There’s one entryway and three directions to go. Go straight and you’ll take a majestic stairway upstairs to the hotel rooms (which are wonderful). Head to your left, and you walk into a bistro café space with a pastry counter. Turn right, and you’re in the original Restaurant Alma, which has been updated and refreshed.
James Dayton Architects and Talin Spring of Spring Finn & Co. were the creatives behind the design for the boutique hotel and the café with a retail store. Dayton also did a fabulous job with The Bachelor Farmer’s café addition.
At Alma, there was not an excessive amount spent on the space but the result looks top notch. I couldn’t pin Roberts down, but I would say he did the new café for $1 million or less, with the whole project costing about $2.9 million. For a real estate venture in southeast Minneapolis, this is an extremely good investment.
On the formal restaurant side, Roberts didn’t change the whole appeal, which has been there for 18 years (and made Roberts one of the top chefs in the Midwest). The restaurant is sleek with midnight blue walls and understated chic. Located at the corner of University and 6th avenues, the complex is a great addition to southeast Minneapolis.
Restaurant Alma is a dinner-only restaurant with brunch on Sunday and reservations highly recommended. The new café serves three meals a day, including a breakfast featuring a robust supply of pastries. It doesn’t accept reservations, and there’s a rush for seats for the evening. Valet parking lessens the pain of finding a spot along University Avenue.

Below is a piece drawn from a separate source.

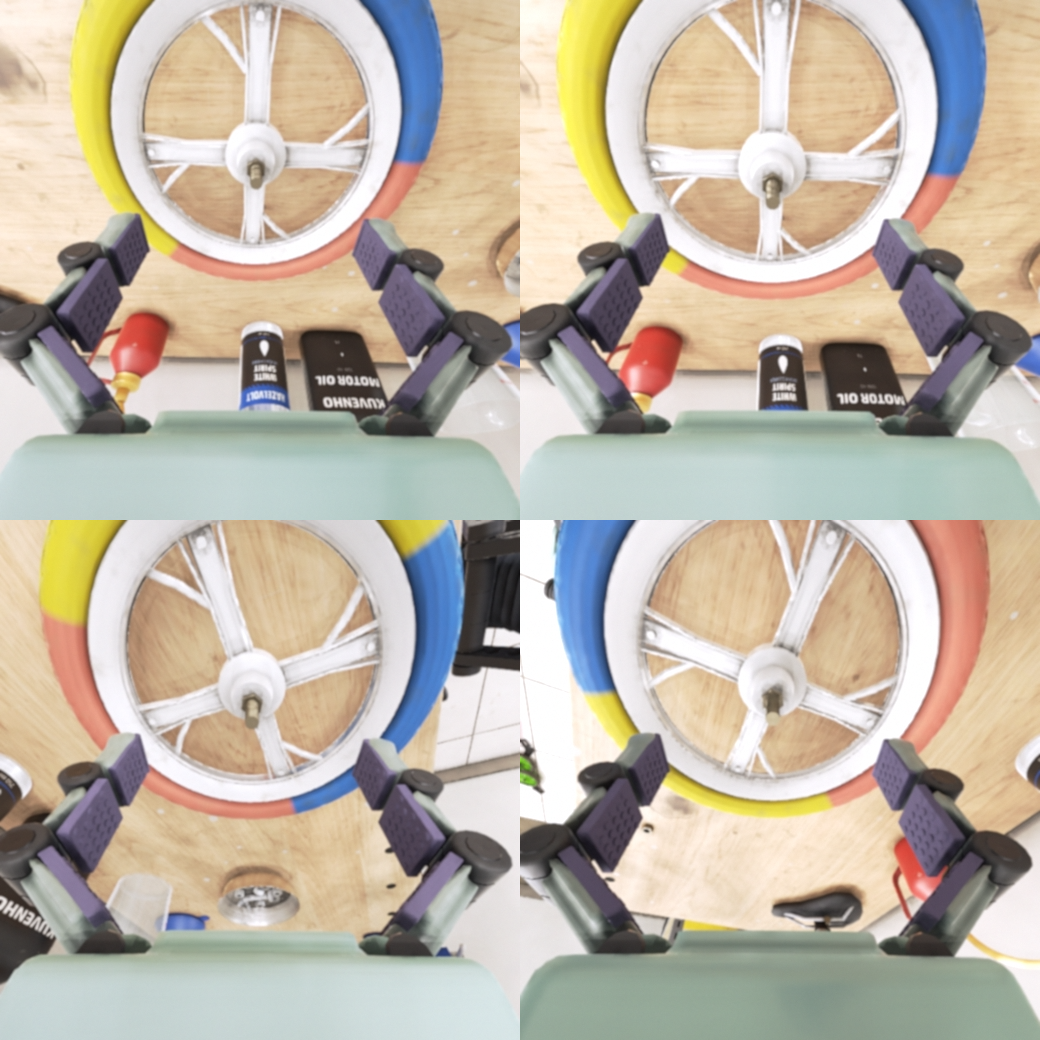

Let’s look at the various components.
Revenue
The hotel will only provide a small percentage of the total revenue, probably less than 10 percent, but it does constitute a draw, which helps the overall revenue of the two restaurants. The new café brings two additional dayparts, and because of its location on University Avenue near the freeway and the University of Minnesota, it can be a drop-in destination. I estimated the overall check average close to $40 for dinner. There are 26 seats at the bar and approximately 56 seats in the rest of the dining room. They can do a volume in excess of $2 million with that type of check average and three dayparts. This is a lucrative revenue source.
The traditional Alma has a much higher check average. From what I can glean, they probably are doing $2.5 million. They also have a private dining space with 40 seats, which has the lore to be booked solid.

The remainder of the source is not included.